После таких мыслей он был раздражителен и сварлив все утро, словно прибавлял себе десяток лет. Он проклинал свой послушный автомобиль за то, что тот не слишком проворно распахивал промерзшую дверцу, он ненавидел кофеварку за то, что она слишком услужливо шипела, выдыхая ароматный пар. Он отчитывал секретаршу за то, что она, подавая документы, смотрит или не смотрит ему в глаза, управляющих – за то, что они нерасторопно и тугоумно управляют серыми, как осенний туман, учеными, без мозга и воображения в черепах.

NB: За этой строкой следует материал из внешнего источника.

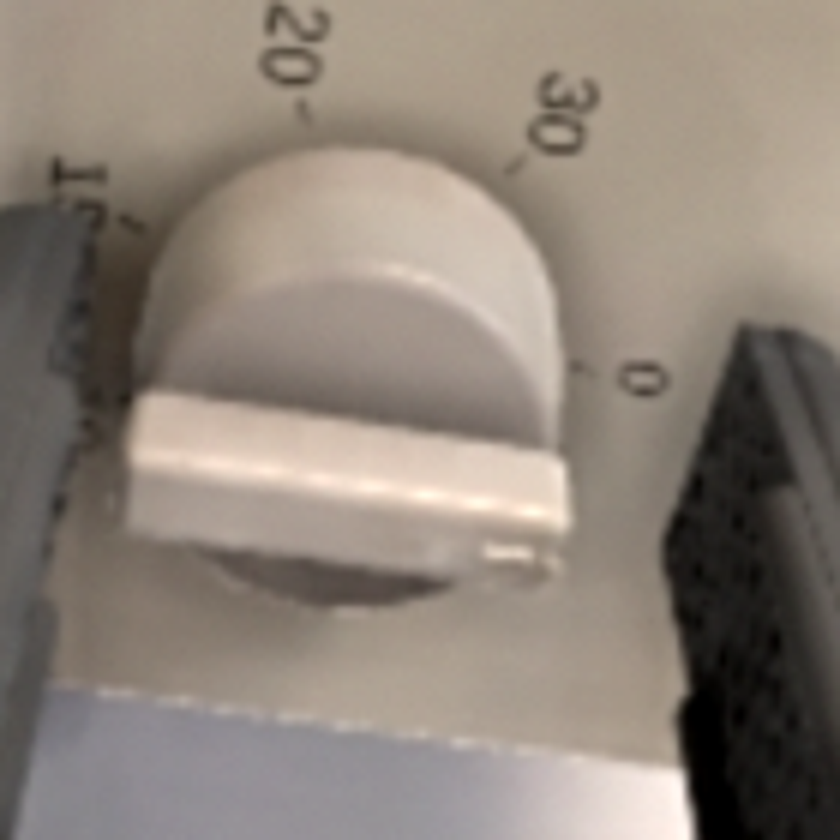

С Норой он виделся мельком и зло. Вот они сталкиваются утром в кухне, она курит и пьет чай. Он выходит в халате, нажимает на кнопку лебезящей кофеварки. Опрокидывает чашку. Она не реагирует. Он выходит на работу, галстук, костюм, портфель ищет, забывает, мнет, роняет, а она идет в ванную комнату, словно по красной ковровой дорожке каннского фестиваля, не видя никого и только щурясь от слишком яркого света аккредитованных вспышек. Он отпускает недовольную реплику. Она автоматическим движением поправляет ему что-нибудь из одежды. Он морщится. Кто-то звонит ей на городской телефон вечером, он берет трубку. Потом кричит злобно, подзывает, зная, что она очень не любит такие манеры. Она заходит к нему в кабинет с вопросом, он не отрывает головы от газеты.

Они враги.

У них война.

Он сидел в своем просторном кабинете с окнами на старинную узкобедрую, рахитичную улочку, на стене маялся маятник, на столе песочные часы пересыпали из пустого в порожнее. Он думал, не приласкать ли новую кареглазую помощницу, горячее, чем надо, благодарил ее за принесенный кофе, он нажимал кнопки на карманном телефоне, на плоской клавиатуре, на брелоке, на кодовом замке сейфа, двери при выходе. Он разговаривал с летающими людьми: кто-то только что это сделал, кто-то вот-вот взмахнет крыльями, надо успеть, сплести обстоятельства из, выпутаться из них, жизнь запружена событиями, эти люди-птицы окружают его, кружат над ним… Он кого-то ловит, кто-то ловит его, звонками, посланиями, переданными словами.

Иногда он думал: а в чем смысл перелетов этих усталых и важных людей? Он давно научился иронично рассуждать, копируя Нору. Но эта ирония не помогала ему находить ответ, то есть он его давно нашел, но ответ почему-то все время терялся среди других ответов, пропадал куда-то, скрывался от глаз.

Он, этот ответ, звучал так: "Люди-птицы не совершают ничего путного, летать – это форма, но не содержание их жизни, а такая форма не вмещает никакого содержания".

"Может быть, смысл в траектории полета? – рассуждал он, ерзая в своем начальственном кожаном кресте уставшей попкой. – Может быть, я – заурядный муравей, и я не могу оценить с земли красоты траектории и смысла пересечений траекторий? Как же тогда я могу позаботиться о непрерывности Чайки?"